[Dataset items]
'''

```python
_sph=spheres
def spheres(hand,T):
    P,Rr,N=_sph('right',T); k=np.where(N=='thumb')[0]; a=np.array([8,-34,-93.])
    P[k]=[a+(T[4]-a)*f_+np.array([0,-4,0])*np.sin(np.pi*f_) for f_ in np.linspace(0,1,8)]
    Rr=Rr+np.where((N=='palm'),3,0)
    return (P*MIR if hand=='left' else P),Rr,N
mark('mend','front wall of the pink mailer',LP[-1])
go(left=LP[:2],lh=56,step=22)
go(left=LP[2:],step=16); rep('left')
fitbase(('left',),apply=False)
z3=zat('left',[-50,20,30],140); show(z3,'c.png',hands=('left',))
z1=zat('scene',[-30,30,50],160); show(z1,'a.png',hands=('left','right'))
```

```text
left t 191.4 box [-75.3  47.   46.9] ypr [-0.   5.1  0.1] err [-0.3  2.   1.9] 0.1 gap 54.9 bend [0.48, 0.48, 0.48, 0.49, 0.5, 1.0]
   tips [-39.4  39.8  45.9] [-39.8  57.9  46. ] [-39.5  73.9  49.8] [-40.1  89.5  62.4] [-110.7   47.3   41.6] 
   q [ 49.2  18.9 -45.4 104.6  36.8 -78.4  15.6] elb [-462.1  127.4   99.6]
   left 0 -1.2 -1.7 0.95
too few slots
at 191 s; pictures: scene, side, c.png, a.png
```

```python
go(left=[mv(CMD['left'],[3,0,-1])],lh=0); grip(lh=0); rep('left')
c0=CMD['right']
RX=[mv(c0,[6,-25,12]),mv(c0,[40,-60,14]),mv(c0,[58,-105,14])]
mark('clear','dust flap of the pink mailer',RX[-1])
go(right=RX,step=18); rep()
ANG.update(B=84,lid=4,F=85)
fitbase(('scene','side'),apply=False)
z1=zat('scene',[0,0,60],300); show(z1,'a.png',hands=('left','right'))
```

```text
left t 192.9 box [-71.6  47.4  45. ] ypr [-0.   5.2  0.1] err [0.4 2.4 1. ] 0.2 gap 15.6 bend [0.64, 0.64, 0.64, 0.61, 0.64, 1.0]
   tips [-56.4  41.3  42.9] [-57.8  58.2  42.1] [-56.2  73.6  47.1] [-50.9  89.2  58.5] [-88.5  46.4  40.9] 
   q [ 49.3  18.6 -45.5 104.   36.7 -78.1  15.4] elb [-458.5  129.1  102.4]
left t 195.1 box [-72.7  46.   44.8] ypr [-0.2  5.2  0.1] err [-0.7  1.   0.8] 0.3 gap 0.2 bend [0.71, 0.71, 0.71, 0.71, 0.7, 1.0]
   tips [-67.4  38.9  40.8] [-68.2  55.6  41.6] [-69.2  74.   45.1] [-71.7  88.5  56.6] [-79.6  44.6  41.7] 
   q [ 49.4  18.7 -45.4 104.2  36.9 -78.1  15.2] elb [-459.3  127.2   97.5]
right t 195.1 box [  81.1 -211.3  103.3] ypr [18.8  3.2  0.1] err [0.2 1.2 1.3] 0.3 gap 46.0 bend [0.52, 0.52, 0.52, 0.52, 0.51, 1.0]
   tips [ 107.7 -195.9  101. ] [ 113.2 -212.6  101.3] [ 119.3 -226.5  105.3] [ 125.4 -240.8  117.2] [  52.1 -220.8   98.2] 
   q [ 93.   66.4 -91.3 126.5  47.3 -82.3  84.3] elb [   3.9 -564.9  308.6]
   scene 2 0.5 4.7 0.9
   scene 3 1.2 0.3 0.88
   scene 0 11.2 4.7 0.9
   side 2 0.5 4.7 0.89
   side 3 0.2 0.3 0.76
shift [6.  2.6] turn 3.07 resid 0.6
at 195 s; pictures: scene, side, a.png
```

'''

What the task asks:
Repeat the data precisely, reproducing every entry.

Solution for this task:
```python
_sph=spheres
def spheres(hand,T):
    P,Rr,N=_sph('right',T); k=np.where(N=='thumb')[0]; a=np.array([8,-34,-93.])
    P[k]=[a+(T[4]-a)*f_+np.array([0,-4,0])*np.sin(np.pi*f_) for f_ in np.linspace(0,1,8)]
    Rr=Rr+np.where((N=='palm'),3,0)
    return (P*MIR if hand=='left' else P),Rr,N
mark('mend','front wall of the pink mailer',LP[-1])
go(left=LP[:2],lh=56,step=22)
go(left=LP[2:],step=16); rep('left')
fitbase(('left',),apply=False)
z3=zat('left',[-50,20,30],140); show(z3,'c.png',hands=('left',))
z1=zat('scene',[-30,30,50],160); show(z1,'a.png',hands=('left','right'))
```

```text
left t 191.4 box [-75.3  47.   46.9] ypr [-0.   5.1  0.1] err [-0.3  2.   1.9] 0.1 gap 54.9 bend [0.48, 0.48, 0.48, 0.49, 0.5, 1.0]
   tips [-39.4  39.8  45.9] [-39.8  57.9  46. ] [-39.5  73.9  49.8] [-40.1  89.5  62.4] [-110.7   47.3   41.6] 
   q [ 49.2  18.9 -45.4 104.6  36.8 -78.4  15.6] elb [-462.1  127.4   99.6]
   left 0 -1.2 -1.7 0.95
too few slots
at 191 s; pictures: scene, side, c.png, a.png
```

```python
go(left=[mv(CMD['left'],[3,0,-1])],lh=0); grip(lh=0); rep('left')
c0=CMD['right']
RX=[mv(c0,[6,-25,12]),mv(c0,[40,-60,14]),mv(c0,[58,-105,14])]
mark('clear','dust flap of the pink mailer',RX[-1])
go(right=RX,step=18); rep()
ANG.update(B=84,lid=4,F=85)
fitbase(('scene','side'),apply=False)
z1=zat('scene',[0,0,60],300); show(z1,'a.png',hands=('left','right'))
```

```text
left t 192.9 box [-71.6  47.4  45. ] ypr [-0.   5.2  0.1] err [0.4 2.4 1. ] 0.2 gap 15.6 bend [0.64, 0.64, 0.64, 0.61, 0.64, 1.0]
   tips [-56.4  41.3  42.9] [-57.8  58.2  42.1] [-56.2  73.6  47.1] [-50.9  89.2  58.5] [-88.5  46.4  40.9] 
   q [ 49.3  18.6 -45.5 104.   36.7 -78.1  15.4] elb [-458.5  129.1  102.4]
left t 195.1 box [-72.7  46.   44.8] ypr [-0.2  5.2  0.1] err [-0.7  1.   0.8] 0.3 gap 0.2 bend [0.71, 0.71, 0.71, 0.71, 0.7, 1.0]
   tips [-67.4  38.9  40.8] [-68.2  55.6  41.6] [-69.2  74.   45.1] [-71.7  88.5  56.6] [-79.6  44.6  41.7] 
   q [ 49.4  18.7 -45.4 104.2  36.9 -78.1  15.2] elb [-459.3  127.2   97.5]
right t 195.1 box [  81.1 -211.3  103.3] ypr [18.8  3.2  0.1] err [0.2 1.2 1.3] 0.3 gap 46.0 bend [0.52, 0.52, 0.52, 0.52, 0.51, 1.0]
   tips [ 107.7 -195.9  101. ] [ 113.2 -212.6  101.3] [ 119.3 -226.5  105.3] [ 125.4 -240.8  117.2] [  52.1 -220.8   98.2] 
   q [ 93.   66.4 -91.3 126.5  47.3 -82.3  84.3] elb [   3.9 -564.9  308.6]
   scene 2 0.5 4.7 0.9
   scene 3 1.2 0.3 0.88
   scene 0 11.2 4.7 0.9
   side 2 0.5 4.7 0.89
   side 3 0.2 0.3 0.76
shift [6.  2.6] turn 3.07 resid 0.6
at 195 s; pictures: scene, side, a.png
```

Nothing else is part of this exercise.